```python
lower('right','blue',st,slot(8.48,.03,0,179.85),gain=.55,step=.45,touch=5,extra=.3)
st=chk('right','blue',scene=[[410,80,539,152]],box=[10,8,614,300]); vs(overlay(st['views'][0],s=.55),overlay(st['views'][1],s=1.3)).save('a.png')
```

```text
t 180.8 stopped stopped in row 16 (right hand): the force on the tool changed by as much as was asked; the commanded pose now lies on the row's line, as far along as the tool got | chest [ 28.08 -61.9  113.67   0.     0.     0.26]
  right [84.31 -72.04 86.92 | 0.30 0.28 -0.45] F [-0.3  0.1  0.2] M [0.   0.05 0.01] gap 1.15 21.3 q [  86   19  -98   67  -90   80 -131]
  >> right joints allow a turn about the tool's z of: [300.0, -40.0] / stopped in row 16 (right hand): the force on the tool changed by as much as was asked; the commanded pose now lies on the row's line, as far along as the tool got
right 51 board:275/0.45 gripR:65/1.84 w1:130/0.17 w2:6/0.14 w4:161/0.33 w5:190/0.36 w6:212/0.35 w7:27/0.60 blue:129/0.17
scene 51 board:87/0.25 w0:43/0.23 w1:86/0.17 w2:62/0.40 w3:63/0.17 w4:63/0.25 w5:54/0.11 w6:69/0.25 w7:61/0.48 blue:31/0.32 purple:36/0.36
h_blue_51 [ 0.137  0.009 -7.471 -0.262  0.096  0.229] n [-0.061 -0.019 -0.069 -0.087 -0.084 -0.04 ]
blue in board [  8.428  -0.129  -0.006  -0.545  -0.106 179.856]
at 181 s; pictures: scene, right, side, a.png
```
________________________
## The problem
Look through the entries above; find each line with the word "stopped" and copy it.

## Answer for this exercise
t 180.8 stopped stopped in row 16 (right hand): the force on the tool changed by as much as was asked; the commanded pose now lies on the row's line, as far along as the tool got | chest [ 28.08 -61.9  113.67   0.     0.     0.26]
  >> right joints allow a turn about the tool's z of: [300.0, -40.0] / stopped in row 16 (right hand): the force on the tool changed by as much as was asked; the commanded pose now lies on the row's line, as far along as the tool got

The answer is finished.